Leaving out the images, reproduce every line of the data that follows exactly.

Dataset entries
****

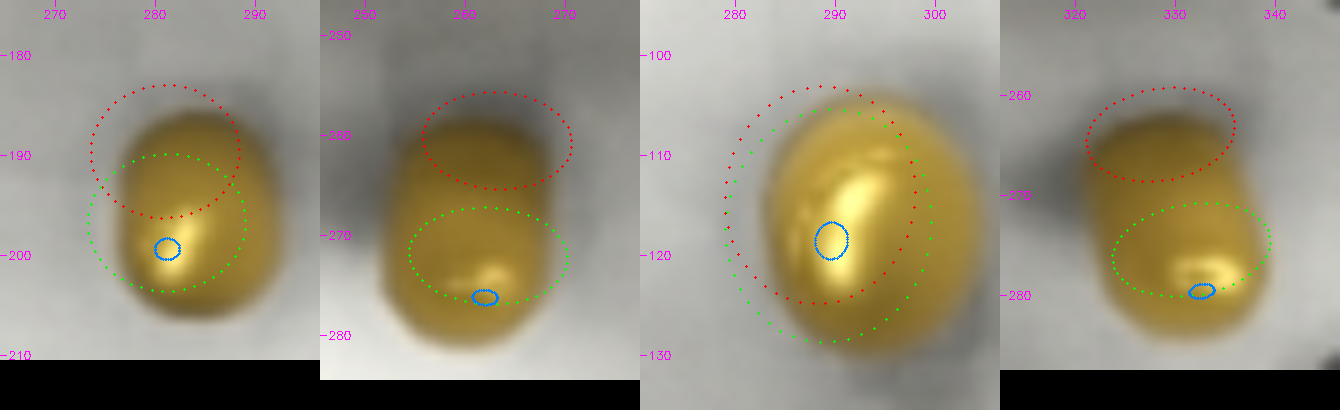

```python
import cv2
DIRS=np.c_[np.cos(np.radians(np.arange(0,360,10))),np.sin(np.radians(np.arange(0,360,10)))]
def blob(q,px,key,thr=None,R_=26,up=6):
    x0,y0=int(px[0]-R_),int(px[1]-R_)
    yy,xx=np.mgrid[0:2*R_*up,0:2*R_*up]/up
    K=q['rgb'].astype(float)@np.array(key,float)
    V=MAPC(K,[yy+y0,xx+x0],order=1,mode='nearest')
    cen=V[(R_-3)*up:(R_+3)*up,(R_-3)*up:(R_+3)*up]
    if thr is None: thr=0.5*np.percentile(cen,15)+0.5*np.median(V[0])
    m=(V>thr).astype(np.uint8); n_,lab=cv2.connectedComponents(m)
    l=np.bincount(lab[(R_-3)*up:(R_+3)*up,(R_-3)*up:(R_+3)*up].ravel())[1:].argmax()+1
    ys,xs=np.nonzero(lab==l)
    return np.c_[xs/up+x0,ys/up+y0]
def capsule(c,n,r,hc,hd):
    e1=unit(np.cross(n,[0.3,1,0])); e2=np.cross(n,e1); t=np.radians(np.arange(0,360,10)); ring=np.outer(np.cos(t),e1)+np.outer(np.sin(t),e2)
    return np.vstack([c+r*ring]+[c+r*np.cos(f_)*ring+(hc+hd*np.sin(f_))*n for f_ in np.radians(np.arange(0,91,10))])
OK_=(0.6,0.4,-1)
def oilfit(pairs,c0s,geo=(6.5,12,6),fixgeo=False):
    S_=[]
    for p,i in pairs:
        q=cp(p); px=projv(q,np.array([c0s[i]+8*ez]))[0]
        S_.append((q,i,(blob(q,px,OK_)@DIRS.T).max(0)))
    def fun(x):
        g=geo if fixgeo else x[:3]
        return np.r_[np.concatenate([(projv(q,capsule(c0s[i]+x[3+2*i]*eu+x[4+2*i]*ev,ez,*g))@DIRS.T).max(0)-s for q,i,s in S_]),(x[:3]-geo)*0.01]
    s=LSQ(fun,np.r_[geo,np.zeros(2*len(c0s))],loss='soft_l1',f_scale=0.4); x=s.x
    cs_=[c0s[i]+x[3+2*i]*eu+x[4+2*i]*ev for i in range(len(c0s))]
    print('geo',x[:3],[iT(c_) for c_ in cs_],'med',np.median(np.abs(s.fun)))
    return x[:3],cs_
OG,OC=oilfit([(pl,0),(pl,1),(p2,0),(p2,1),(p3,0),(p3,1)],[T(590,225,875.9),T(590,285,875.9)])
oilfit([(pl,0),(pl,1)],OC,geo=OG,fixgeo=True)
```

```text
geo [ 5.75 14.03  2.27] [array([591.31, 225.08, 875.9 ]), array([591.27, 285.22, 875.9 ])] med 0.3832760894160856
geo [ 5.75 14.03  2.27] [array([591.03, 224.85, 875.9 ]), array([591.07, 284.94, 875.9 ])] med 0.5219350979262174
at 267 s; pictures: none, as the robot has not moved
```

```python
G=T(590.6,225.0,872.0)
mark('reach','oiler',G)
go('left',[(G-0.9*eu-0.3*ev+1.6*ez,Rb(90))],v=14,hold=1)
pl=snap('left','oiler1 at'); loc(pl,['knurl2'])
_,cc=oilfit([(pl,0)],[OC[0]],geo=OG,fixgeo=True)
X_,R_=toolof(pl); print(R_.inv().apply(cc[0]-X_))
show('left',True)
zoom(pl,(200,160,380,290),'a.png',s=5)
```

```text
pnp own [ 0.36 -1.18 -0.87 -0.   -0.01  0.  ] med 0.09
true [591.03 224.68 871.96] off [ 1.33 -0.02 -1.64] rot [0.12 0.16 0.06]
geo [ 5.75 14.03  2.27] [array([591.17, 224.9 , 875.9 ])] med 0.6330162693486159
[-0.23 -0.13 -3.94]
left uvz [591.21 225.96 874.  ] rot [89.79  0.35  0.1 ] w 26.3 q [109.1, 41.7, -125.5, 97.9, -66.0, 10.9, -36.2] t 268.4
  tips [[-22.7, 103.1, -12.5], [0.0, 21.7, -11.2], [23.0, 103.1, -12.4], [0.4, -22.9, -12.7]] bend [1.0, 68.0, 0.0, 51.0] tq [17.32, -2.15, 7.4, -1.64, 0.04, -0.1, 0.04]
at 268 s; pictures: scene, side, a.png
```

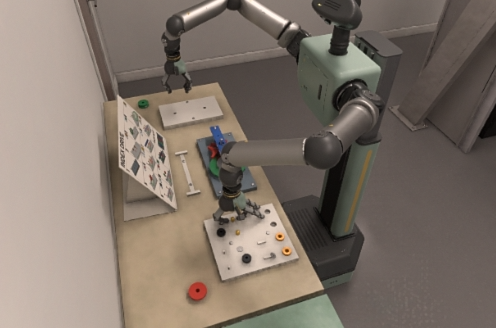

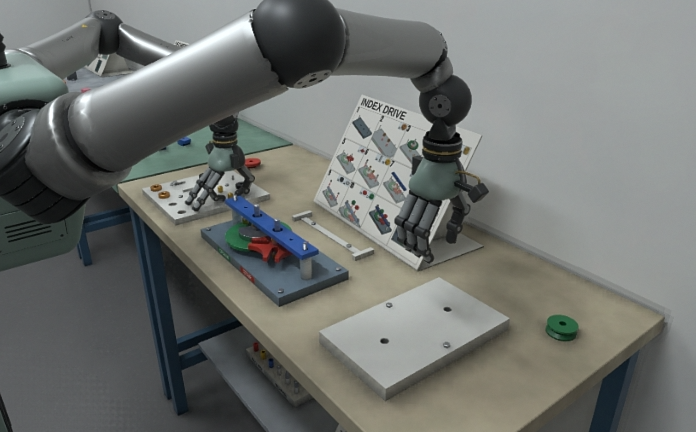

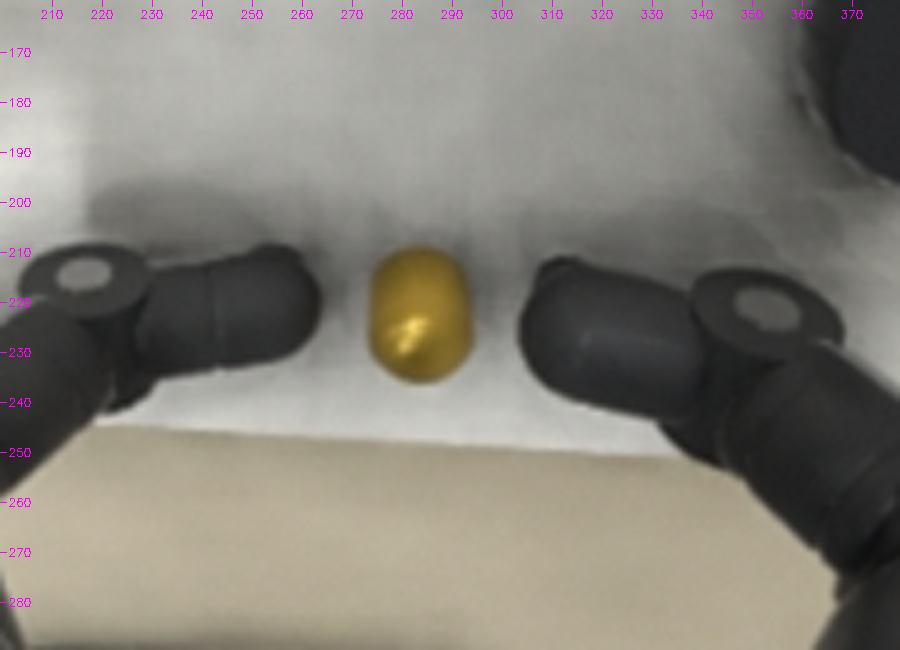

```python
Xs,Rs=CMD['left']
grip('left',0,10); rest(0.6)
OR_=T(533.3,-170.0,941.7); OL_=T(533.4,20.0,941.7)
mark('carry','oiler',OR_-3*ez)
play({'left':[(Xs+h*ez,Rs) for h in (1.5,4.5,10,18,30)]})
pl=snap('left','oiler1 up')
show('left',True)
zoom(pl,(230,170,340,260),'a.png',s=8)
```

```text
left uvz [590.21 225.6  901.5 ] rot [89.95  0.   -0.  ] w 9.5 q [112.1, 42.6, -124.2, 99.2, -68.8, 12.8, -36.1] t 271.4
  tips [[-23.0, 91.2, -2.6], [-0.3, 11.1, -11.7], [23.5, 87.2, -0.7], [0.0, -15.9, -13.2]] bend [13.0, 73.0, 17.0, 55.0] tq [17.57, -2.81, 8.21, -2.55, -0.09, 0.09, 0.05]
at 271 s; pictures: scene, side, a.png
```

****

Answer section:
```python
import cv2
DIRS=np.c_[np.cos(np.radians(np.arange(0,360,10))),np.sin(np.radians(np.arange(0,360,10)))]
def blob(q,px,key,thr=None,R_=26,up=6):
    x0,y0=int(px[0]-R_),int(px[1]-R_)
    yy,xx=np.mgrid[0:2*R_*up,0:2*R_*up]/up
    K=q['rgb'].astype(float)@np.array(key,float)
    V=MAPC(K,[yy+y0,xx+x0],order=1,mode='nearest')
    cen=V[(R_-3)*up:(R_+3)*up,(R_-3)*up:(R_+3)*up]
    if thr is None: thr=0.5*np.percentile(cen,15)+0.5*np.median(V[0])
    m=(V>thr).astype(np.uint8); n_,lab=cv2.connectedComponents(m)
    l=np.bincount(lab[(R_-3)*up:(R_+3)*up,(R_-3)*up:(R_+3)*up].ravel())[1:].argmax()+1
    ys,xs=np.nonzero(lab==l)
    return np.c_[xs/up+x0,ys/up+y0]
def capsule(c,n,r,hc,hd):
    e1=unit(np.cross(n,[0.3,1,0])); e2=np.cross(n,e1); t=np.radians(np.arange(0,360,10)); ring=np.outer(np.cos(t),e1)+np.outer(np.sin(t),e2)
    return np.vstack([c+r*ring]+[c+r*np.cos(f_)*ring+(hc+hd*np.sin(f_))*n for f_ in np.radians(np.arange(0,91,10))])
OK_=(0.6,0.4,-1)
def oilfit(pairs,c0s,geo=(6.5,12,6),fixgeo=False):
    S_=[]
    for p,i in pairs:
        q=cp(p); px=projv(q,np.array([c0s[i]+8*ez]))[0]
        S_.append((q,i,(blob(q,px,OK_)@DIRS.T).max(0)))
    def fun(x):
        g=geo if fixgeo else x[:3]
        return np.r_[np.concatenate([(projv(q,capsule(c0s[i]+x[3+2*i]*eu+x[4+2*i]*ev,ez,*g))@DIRS.T).max(0)-s for q,i,s in S_]),(x[:3]-geo)*0.01]
    s=LSQ(fun,np.r_[geo,np.zeros(2*len(c0s))],loss='soft_l1',f_scale=0.4); x=s.x
    cs_=[c0s[i]+x[3+2*i]*eu+x[4+2*i]*ev for i in range(len(c0s))]
    print('geo',x[:3],[iT(c_) for c_ in cs_],'med',np.median(np.abs(s.fun)))
    return x[:3],cs_
OG,OC=oilfit([(pl,0),(pl,1),(p2,0),(p2,1),(p3,0),(p3,1)],[T(590,225,875.9),T(590,285,875.9)])
oilfit([(pl,0),(pl,1)],OC,geo=OG,fixgeo=True)
```

```text
geo [ 5.75 14.03  2.27] [array([591.31, 225.08, 875.9 ]), array([591.27, 285.22, 875.9 ])] med 0.3832760894160856
geo [ 5.75 14.03  2.27] [array([591.03, 224.85, 875.9 ]), array([591.07, 284.94, 875.9 ])] med 0.5219350979262174
at 267 s; pictures: none, as the robot has not moved
```

```python
G=T(590.6,225.0,872.0)
mark('reach','oiler',G)
go('left',[(G-0.9*eu-0.3*ev+1.6*ez,Rb(90))],v=14,hold=1)
pl=snap('left','oiler1 at'); loc(pl,['knurl2'])
_,cc=oilfit([(pl,0)],[OC[0]],geo=OG,fixgeo=True)
X_,R_=toolof(pl); print(R_.inv().apply(cc[0]-X_))
show('left',True)
zoom(pl,(200,160,380,290),'a.png',s=5)
```

```text
pnp own [ 0.36 -1.18 -0.87 -0.   -0.01  0.  ] med 0.09
true [591.03 224.68 871.96] off [ 1.33 -0.02 -1.64] rot [0.12 0.16 0.06]
geo [ 5.75 14.03  2.27] [array([591.17, 224.9 , 875.9 ])] med 0.6330162693486159
[-0.23 -0.13 -3.94]
left uvz [591.21 225.96 874.  ] rot [89.79  0.35  0.1 ] w 26.3 q [109.1, 41.7, -125.5, 97.9, -66.0, 10.9, -36.2] t 268.4
  tips [[-22.7, 103.1, -12.5], [0.0, 21.7, -11.2], [23.0, 103.1, -12.4], [0.4, -22.9, -12.7]] bend [1.0, 68.0, 0.0, 51.0] tq [17.32, -2.15, 7.4, -1.64, 0.04, -0.1, 0.04]
at 268 s; pictures: scene, side, a.png
```




```python
Xs,Rs=CMD['left']
grip('left',0,10); rest(0.6)
OR_=T(533.3,-170.0,941.7); OL_=T(533.4,20.0,941.7)
mark('carry','oiler',OR_-3*ez)
play({'left':[(Xs+h*ez,Rs) for h in (1.5,4.5,10,18,30)]})
pl=snap('left','oiler1 up')
show('left',True)
zoom(pl,(230,170,340,260),'a.png',s=8)
```

```text
left uvz [590.21 225.6  901.5 ] rot [89.95  0.   -0.  ] w 9.5 q [112.1, 42.6, -124.2, 99.2, -68.8, 12.8, -36.1] t 271.4
  tips [[-23.0, 91.2, -2.6], [-0.3, 11.1, -11.7], [23.5, 87.2, -0.7], [0.0, -15.9, -13.2]] bend [13.0, 73.0, 17.0, 55.0] tq [17.57, -2.81, 8.21, -2.55, -0.09, 0.09, 0.05]
at 271 s; pictures: scene, side, a.png
```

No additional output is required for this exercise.